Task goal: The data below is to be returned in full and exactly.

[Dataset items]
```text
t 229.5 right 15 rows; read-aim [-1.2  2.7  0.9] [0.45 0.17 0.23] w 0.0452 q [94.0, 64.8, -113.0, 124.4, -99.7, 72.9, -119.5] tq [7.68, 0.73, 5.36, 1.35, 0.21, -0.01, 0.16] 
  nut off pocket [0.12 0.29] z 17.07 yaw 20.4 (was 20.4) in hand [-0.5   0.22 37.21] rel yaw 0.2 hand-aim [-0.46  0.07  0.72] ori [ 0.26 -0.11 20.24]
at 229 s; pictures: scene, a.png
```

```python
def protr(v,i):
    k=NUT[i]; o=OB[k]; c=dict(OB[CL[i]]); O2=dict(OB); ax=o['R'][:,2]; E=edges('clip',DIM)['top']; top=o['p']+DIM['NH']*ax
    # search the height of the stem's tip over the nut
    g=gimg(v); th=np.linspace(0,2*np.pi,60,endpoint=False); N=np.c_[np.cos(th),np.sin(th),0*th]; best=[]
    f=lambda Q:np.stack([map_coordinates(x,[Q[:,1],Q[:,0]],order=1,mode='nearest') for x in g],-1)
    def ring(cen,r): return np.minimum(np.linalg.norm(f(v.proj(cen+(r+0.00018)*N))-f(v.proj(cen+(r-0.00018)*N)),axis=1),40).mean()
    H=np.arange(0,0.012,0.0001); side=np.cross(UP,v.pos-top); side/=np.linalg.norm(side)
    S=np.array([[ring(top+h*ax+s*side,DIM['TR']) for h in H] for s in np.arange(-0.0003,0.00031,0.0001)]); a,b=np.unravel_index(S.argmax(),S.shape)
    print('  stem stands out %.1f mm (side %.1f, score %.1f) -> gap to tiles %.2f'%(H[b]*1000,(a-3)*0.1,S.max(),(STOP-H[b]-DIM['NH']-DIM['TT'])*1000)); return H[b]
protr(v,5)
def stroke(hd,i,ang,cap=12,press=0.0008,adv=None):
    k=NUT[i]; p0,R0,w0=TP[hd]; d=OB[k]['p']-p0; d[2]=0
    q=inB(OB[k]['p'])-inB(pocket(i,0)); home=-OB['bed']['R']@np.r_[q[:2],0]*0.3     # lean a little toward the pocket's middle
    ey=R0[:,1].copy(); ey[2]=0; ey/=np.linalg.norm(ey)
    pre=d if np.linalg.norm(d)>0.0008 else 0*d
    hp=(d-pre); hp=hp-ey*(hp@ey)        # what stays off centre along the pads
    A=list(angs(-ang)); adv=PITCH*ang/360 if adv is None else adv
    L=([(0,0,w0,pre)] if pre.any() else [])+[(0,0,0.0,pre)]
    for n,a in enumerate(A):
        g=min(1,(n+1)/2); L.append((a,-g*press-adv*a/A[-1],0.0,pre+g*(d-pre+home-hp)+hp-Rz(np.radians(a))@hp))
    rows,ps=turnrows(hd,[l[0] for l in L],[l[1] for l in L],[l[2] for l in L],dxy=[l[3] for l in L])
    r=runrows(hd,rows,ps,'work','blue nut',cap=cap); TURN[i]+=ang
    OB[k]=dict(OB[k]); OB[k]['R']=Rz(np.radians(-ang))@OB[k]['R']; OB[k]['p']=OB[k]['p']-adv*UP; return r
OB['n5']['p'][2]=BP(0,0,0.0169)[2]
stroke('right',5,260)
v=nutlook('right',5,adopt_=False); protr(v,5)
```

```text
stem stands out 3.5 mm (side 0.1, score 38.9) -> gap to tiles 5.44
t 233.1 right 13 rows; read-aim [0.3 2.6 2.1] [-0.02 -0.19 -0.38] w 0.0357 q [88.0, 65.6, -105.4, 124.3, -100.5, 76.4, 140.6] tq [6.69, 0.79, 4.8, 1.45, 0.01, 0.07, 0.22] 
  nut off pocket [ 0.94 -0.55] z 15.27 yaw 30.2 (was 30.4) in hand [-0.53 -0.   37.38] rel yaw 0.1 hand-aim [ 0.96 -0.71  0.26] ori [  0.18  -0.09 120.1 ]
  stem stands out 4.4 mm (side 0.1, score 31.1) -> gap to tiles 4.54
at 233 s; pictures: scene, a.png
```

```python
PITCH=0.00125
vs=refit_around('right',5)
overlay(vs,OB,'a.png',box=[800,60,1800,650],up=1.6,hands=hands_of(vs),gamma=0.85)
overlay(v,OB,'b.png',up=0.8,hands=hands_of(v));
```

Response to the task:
```text
t 229.5 right 15 rows; read-aim [-1.2  2.7  0.9] [0.45 0.17 0.23] w 0.0452 q [94.0, 64.8, -113.0, 124.4, -99.7, 72.9, -119.5] tq [7.68, 0.73, 5.36, 1.35, 0.21, -0.01, 0.16] 
  nut off pocket [0.12 0.29] z 17.07 yaw 20.4 (was 20.4) in hand [-0.5   0.22 37.21] rel yaw 0.2 hand-aim [-0.46  0.07  0.72] ori [ 0.26 -0.11 20.24]
at 229 s; pictures: scene, a.png
```

```python
def protr(v,i):
    k=NUT[i]; o=OB[k]; c=dict(OB[CL[i]]); O2=dict(OB); ax=o['R'][:,2]; E=edges('clip',DIM)['top']; top=o['p']+DIM['NH']*ax
    # search the height of the stem's tip over the nut
    g=gimg(v); th=np.linspace(0,2*np.pi,60,endpoint=False); N=np.c_[np.cos(th),np.sin(th),0*th]; best=[]
    f=lambda Q:np.stack([map_coordinates(x,[Q[:,1],Q[:,0]],order=1,mode='nearest') for x in g],-1)
    def ring(cen,r): return np.minimum(np.linalg.norm(f(v.proj(cen+(r+0.00018)*N))-f(v.proj(cen+(r-0.00018)*N)),axis=1),40).mean()
    H=np.arange(0,0.012,0.0001); side=np.cross(UP,v.pos-top); side/=np.linalg.norm(side)
    S=np.array([[ring(top+h*ax+s*side,DIM['TR']) for h in H] for s in np.arange(-0.0003,0.00031,0.0001)]); a,b=np.unravel_index(S.argmax(),S.shape)
    print('  stem stands out %.1f mm (side %.1f, score %.1f) -> gap to tiles %.2f'%(H[b]*1000,(a-3)*0.1,S.max(),(STOP-H[b]-DIM['NH']-DIM['TT'])*1000)); return H[b]
protr(v,5)
def stroke(hd,i,ang,cap=12,press=0.0008,adv=None):
    k=NUT[i]; p0,R0,w0=TP[hd]; d=OB[k]['p']-p0; d[2]=0
    q=inB(OB[k]['p'])-inB(pocket(i,0)); home=-OB['bed']['R']@np.r_[q[:2],0]*0.3     # lean a little toward the pocket's middle
    ey=R0[:,1].copy(); ey[2]=0; ey/=np.linalg.norm(ey)
    pre=d if np.linalg.norm(d)>0.0008 else 0*d
    hp=(d-pre); hp=hp-ey*(hp@ey)        # what stays off centre along the pads
    A=list(angs(-ang)); adv=PITCH*ang/360 if adv is None else adv
    L=([(0,0,w0,pre)] if pre.any() else [])+[(0,0,0.0,pre)]
    for n,a in enumerate(A):
        g=min(1,(n+1)/2); L.append((a,-g*press-adv*a/A[-1],0.0,pre+g*(d-pre+home-hp)+hp-Rz(np.radians(a))@hp))
    rows,ps=turnrows(hd,[l[0] for l in L],[l[1] for l in L],[l[2] for l in L],dxy=[l[3] for l in L])
    r=runrows(hd,rows,ps,'work','blue nut',cap=cap); TURN[i]+=ang
    OB[k]=dict(OB[k]); OB[k]['R']=Rz(np.radians(-ang))@OB[k]['R']; OB[k]['p']=OB[k]['p']-adv*UP; return r
OB['n5']['p'][2]=BP(0,0,0.0169)[2]
stroke('right',5,260)
v=nutlook('right',5,adopt_=False); protr(v,5)
```

```text
stem stands out 3.5 mm (side 0.1, score 38.9) -> gap to tiles 5.44
t 233.1 right 13 rows; read-aim [0.3 2.6 2.1] [-0.02 -0.19 -0.38] w 0.0357 q [88.0, 65.6, -105.4, 124.3, -100.5, 76.4, 140.6] tq [6.69, 0.79, 4.8, 1.45, 0.01, 0.07, 0.22] 
  nut off pocket [ 0.94 -0.55] z 15.27 yaw 30.2 (was 30.4) in hand [-0.53 -0.   37.38] rel yaw 0.1 hand-aim [ 0.96 -0.71  0.26] ori [  0.18  -0.09 120.1 ]
  stem stands out 4.4 mm (side 0.1, score 31.1) -> gap to tiles 4.54
at 233 s; pictures: scene, a.png
```

```python
PITCH=0.00125
vs=refit_around('right',5)
overlay(vs,OB,'a.png',box=[800,60,1800,650],up=1.6,hands=hands_of(vs),gamma=0.85)
overlay(v,OB,'b.png',up=0.8,hands=hands_of(v));
```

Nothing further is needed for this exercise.